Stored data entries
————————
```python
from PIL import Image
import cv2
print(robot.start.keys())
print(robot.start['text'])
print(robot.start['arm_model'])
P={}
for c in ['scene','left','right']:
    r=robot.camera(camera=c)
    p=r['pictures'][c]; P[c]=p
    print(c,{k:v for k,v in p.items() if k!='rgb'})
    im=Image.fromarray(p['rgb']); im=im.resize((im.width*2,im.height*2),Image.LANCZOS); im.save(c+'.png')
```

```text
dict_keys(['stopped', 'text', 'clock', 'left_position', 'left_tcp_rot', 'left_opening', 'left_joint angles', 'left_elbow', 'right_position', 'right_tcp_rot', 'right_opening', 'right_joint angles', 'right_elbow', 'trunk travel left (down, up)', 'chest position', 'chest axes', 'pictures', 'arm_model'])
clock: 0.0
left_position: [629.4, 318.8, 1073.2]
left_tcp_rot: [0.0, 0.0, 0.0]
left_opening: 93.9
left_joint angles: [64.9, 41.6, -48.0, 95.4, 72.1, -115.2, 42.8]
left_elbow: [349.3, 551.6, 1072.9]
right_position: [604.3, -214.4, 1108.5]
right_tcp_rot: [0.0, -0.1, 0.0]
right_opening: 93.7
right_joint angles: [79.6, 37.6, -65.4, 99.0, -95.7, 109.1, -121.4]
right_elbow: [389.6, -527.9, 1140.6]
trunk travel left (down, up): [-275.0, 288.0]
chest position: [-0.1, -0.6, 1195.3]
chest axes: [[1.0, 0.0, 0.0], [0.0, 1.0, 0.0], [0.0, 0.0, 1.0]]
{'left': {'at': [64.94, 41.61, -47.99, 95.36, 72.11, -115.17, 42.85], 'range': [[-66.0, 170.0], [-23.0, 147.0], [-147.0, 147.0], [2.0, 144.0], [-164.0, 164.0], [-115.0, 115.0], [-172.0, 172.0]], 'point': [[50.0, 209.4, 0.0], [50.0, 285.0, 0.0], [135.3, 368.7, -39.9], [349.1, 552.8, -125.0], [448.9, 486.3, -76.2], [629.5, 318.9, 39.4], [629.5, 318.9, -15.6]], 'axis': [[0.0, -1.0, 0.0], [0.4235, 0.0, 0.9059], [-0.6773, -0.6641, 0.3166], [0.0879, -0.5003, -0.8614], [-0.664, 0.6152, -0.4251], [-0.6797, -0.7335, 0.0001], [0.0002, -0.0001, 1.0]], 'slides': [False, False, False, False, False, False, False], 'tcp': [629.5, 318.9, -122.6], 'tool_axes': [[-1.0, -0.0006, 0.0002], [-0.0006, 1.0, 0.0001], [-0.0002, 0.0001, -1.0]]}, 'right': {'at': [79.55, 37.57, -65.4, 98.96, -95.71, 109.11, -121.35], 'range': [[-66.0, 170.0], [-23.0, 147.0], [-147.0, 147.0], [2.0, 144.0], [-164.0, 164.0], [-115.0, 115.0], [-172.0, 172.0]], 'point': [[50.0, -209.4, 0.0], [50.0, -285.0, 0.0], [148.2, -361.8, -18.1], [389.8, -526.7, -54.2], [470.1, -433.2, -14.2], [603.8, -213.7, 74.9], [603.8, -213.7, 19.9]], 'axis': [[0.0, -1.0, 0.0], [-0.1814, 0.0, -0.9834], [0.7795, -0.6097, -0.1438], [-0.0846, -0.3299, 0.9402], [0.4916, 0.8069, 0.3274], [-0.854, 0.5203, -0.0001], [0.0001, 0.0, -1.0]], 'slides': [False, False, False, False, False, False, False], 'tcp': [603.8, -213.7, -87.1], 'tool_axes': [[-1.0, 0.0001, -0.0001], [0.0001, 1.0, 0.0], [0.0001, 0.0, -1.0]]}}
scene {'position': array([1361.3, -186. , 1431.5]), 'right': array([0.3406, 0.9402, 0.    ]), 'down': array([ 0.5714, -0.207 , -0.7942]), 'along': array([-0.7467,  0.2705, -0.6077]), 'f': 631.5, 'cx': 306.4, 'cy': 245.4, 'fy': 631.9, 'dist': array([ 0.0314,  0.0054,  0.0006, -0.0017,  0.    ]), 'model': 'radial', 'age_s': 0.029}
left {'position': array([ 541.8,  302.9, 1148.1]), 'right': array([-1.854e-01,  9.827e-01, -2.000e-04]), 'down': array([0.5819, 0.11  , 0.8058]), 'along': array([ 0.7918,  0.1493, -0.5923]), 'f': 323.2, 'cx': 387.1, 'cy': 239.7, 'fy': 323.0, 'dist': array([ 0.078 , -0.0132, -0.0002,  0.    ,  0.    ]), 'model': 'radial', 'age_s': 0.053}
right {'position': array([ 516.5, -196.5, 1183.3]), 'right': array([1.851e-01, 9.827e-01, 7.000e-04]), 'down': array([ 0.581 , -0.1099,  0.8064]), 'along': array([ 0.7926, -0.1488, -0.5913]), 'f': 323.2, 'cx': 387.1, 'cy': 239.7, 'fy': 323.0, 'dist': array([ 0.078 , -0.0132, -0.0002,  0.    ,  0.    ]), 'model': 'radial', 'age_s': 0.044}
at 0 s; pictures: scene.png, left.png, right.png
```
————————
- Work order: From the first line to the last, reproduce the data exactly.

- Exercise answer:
```python
from PIL import Image
import cv2
print(robot.start.keys())
print(robot.start['text'])
print(robot.start['arm_model'])
P={}
for c in ['scene','left','right']:
    r=robot.camera(camera=c)
    p=r['pictures'][c]; P[c]=p
    print(c,{k:v for k,v in p.items() if k!='rgb'})
    im=Image.fromarray(p['rgb']); im=im.resize((im.width*2,im.height*2),Image.LANCZOS); im.save(c+'.png')
```

```text
dict_keys(['stopped', 'text', 'clock', 'left_position', 'left_tcp_rot', 'left_opening', 'left_joint angles', 'left_elbow', 'right_position', 'right_tcp_rot', 'right_opening', 'right_joint angles', 'right_elbow', 'trunk travel left (down, up)', 'chest position', 'chest axes', 'pictures', 'arm_model'])
clock: 0.0
left_position: [629.4, 318.8, 1073.2]
left_tcp_rot: [0.0, 0.0, 0.0]
left_opening: 93.9
left_joint angles: [64.9, 41.6, -48.0, 95.4, 72.1, -115.2, 42.8]
left_elbow: [349.3, 551.6, 1072.9]
right_position: [604.3, -214.4, 1108.5]
right_tcp_rot: [0.0, -0.1, 0.0]
right_opening: 93.7
right_joint angles: [79.6, 37.6, -65.4, 99.0, -95.7, 109.1, -121.4]
right_elbow: [389.6, -527.9, 1140.6]
trunk travel left (down, up): [-275.0, 288.0]
chest position: [-0.1, -0.6, 1195.3]
chest axes: [[1.0, 0.0, 0.0], [0.0, 1.0, 0.0], [0.0, 0.0, 1.0]]
{'left': {'at': [64.94, 41.61, -47.99, 95.36, 72.11, -115.17, 42.85], 'range': [[-66.0, 170.0], [-23.0, 147.0], [-147.0, 147.0], [2.0, 144.0], [-164.0, 164.0], [-115.0, 115.0], [-172.0, 172.0]], 'point': [[50.0, 209.4, 0.0], [50.0, 285.0, 0.0], [135.3, 368.7, -39.9], [349.1, 552.8, -125.0], [448.9, 486.3, -76.2], [629.5, 318.9, 39.4], [629.5, 318.9, -15.6]], 'axis': [[0.0, -1.0, 0.0], [0.4235, 0.0, 0.9059], [-0.6773, -0.6641, 0.3166], [0.0879, -0.5003, -0.8614], [-0.664, 0.6152, -0.4251], [-0.6797, -0.7335, 0.0001], [0.0002, -0.0001, 1.0]], 'slides': [False, False, False, False, False, False, False], 'tcp': [629.5, 318.9, -122.6], 'tool_axes': [[-1.0, -0.0006, 0.0002], [-0.0006, 1.0, 0.0001], [-0.0002, 0.0001, -1.0]]}, 'right': {'at': [79.55, 37.57, -65.4, 98.96, -95.71, 109.11, -121.35], 'range': [[-66.0, 170.0], [-23.0, 147.0], [-147.0, 147.0], [2.0, 144.0], [-164.0, 164.0], [-115.0, 115.0], [-172.0, 172.0]], 'point': [[50.0, -209.4, 0.0], [50.0, -285.0, 0.0], [148.2, -361.8, -18.1], [389.8, -526.7, -54.2], [470.1, -433.2, -14.2], [603.8, -213.7, 74.9], [603.8, -213.7, 19.9]], 'axis': [[0.0, -1.0, 0.0], [-0.1814, 0.0, -0.9834], [0.7795, -0.6097, -0.1438], [-0.0846, -0.3299, 0.9402], [0.4916, 0.8069, 0.3274], [-0.854, 0.5203, -0.0001], [0.0001, 0.0, -1.0]], 'slides': [False, False, False, False, False, False, False], 'tcp': [603.8, -213.7, -87.1], 'tool_axes': [[-1.0, 0.0001, -0.0001], [0.0001, 1.0, 0.0], [0.0001, 0.0, -1.0]]}}
scene {'position': array([1361.3, -186. , 1431.5]), 'right': array([0.3406, 0.9402, 0.    ]), 'down': array([ 0.5714, -0.207 , -0.7942]), 'along': array([-0.7467,  0.2705, -0.6077]), 'f': 631.5, 'cx': 306.4, 'cy': 245.4, 'fy': 631.9, 'dist': array([ 0.0314,  0.0054,  0.0006, -0.0017,  0.    ]), 'model': 'radial', 'age_s': 0.029}
left {'position': array([ 541.8,  302.9, 1148.1]), 'right': array([-1.854e-01,  9.827e-01, -2.000e-04]), 'down': array([0.5819, 0.11  , 0.8058]), 'along': array([ 0.7918,  0.1493, -0.5923]), 'f': 323.2, 'cx': 387.1, 'cy': 239.7, 'fy': 323.0, 'dist': array([ 0.078 , -0.0132, -0.0002,  0.    ,  0.    ]), 'model': 'radial', 'age_s': 0.053}
right {'position': array([ 516.5, -196.5, 1183.3]), 'right': array([1.851e-01, 9.827e-01, 7.000e-04]), 'down': array([ 0.581 , -0.1099,  0.8064]), 'along': array([ 0.7926, -0.1488, -0.5913]), 'f': 323.2, 'cx': 387.1, 'cy': 239.7, 'fy': 323.0, 'dist': array([ 0.078 , -0.0132, -0.0002,  0.    ,  0.    ]), 'model': 'radial', 'age_s': 0.044}
at 0 s; pictures: scene.png, left.png, right.png
```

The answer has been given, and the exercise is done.